Veering off the main path, he approached a classroom building, stopping at the foot of a wide staircase up to a row of doors. “Let me get this straight,” he said. “You want to hang out with us, give me some ideas, and that’s it?”

“That’s it.” She had no idea if that would be a good thing or bad thing as far as he was concerned.

“And Bonnie’s paying you for this?”

“She pays me to help her clients adapt to preschool and Abe’s stress is preventing that adaptation,” she said carefully. Money didn’t matter here. Abe did.

“Fine.”

It was Lillie’s turn to stare. “Fine?”

“Yes, fine.” That was it. Nothing more. Her heart rate sped up, anyway.

“Okay, then, I’ll call you tonight and we can discuss schedules. If that’s okay with you.”

“I can tell you right now. I’m working tomorrow until three and then Abe and I are going to go to the park and out for a hamburger before coming home to have a bath, read books and get ready for bed. And no, I don’t feed him fast food every night. Once a week for a special treat is it.”

The next day was Saturday. Traditionally a light day for her as only the emergency clinic was open in Shelter Valley after noon. “Unless I’m called in on a medical emergency, I can meet you at the park at four.”

“Fine.”

Wow. What had appeared to be a mountain she was going to have to scale had turned out to be a curb. “Fine,” she repeated, smiling, getting lost in his gaze when she should have just been getting lost. “I’ll see you tomorrow, then,” she said and, turning, hurried away from the strangest encounter she could ever remember having.

First rule of child life—the specialist did not become personally involved with the patient or the patient’s family. She was there to support. Not to experience.

The designation fit her life to a T.

CHAPTER FOUR

JON TOOK THE last half of his peanut butter sandwich in two bites. A machine had gone down that morning and he’d lost half an hour getting it back up again so the plant didn’t miss shipment.

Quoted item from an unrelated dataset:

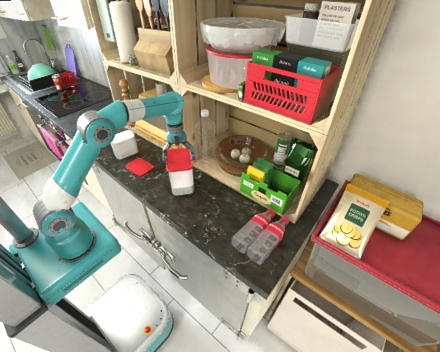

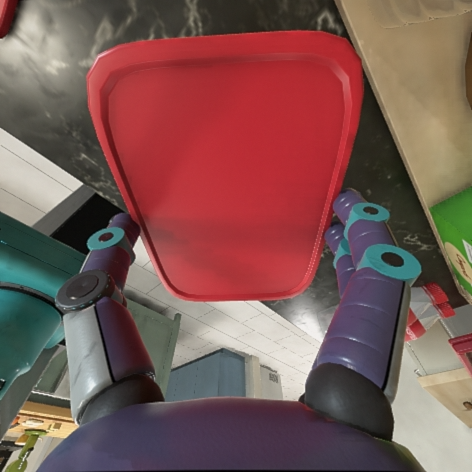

Every minute a line was down cost the company five hundred dollars in employee salaries that weren’t producing product.

The emergency put him behind on his regular Saturday maintenance work—checks and balances that had to be done on schedule to meet regulatory standards—and he couldn’t leave until he’d completed every one of them.

He never liked to be late picking up Abe, but today, with Lillie Henderson meeting them in the park only an hour after he clocked out, he couldn’t afford to be running behind schedule. How would that look? A dad who couldn’t even get to the day care to pick up his kid on time?

So, Jon was outside on the patio at the cactus jelly plant, standing with his foot on a boulder, gulping down a five-minute lunch, with plans to work through the rest of his scheduled break time.

“Hey, man, I heard you saved the day in there. Good work.” Jon’s lab partner, Mark Heber, leaned against the boulder next to his, facing the miles of desert and mountain behind them, pulling open a brown paper bag.

He shrugged. “It was a tension issue, mostly—stretched belt that caused a kink in the chain.” Mark, a shift supervisor, and three years his senior, would already have known that.

“Management’s pleased with your work,” Mark said. “I thought you should know.”

Nodding, Jon opened the cup of fruit he’d brought along, dumping half of it into his opened mouth. There was a spoon in the bag, but he wasn’t out to impress anyone at the plant. He was in a hurry.

“Addy and Nonnie are baking cookies today. You and Abe want to stop by later?”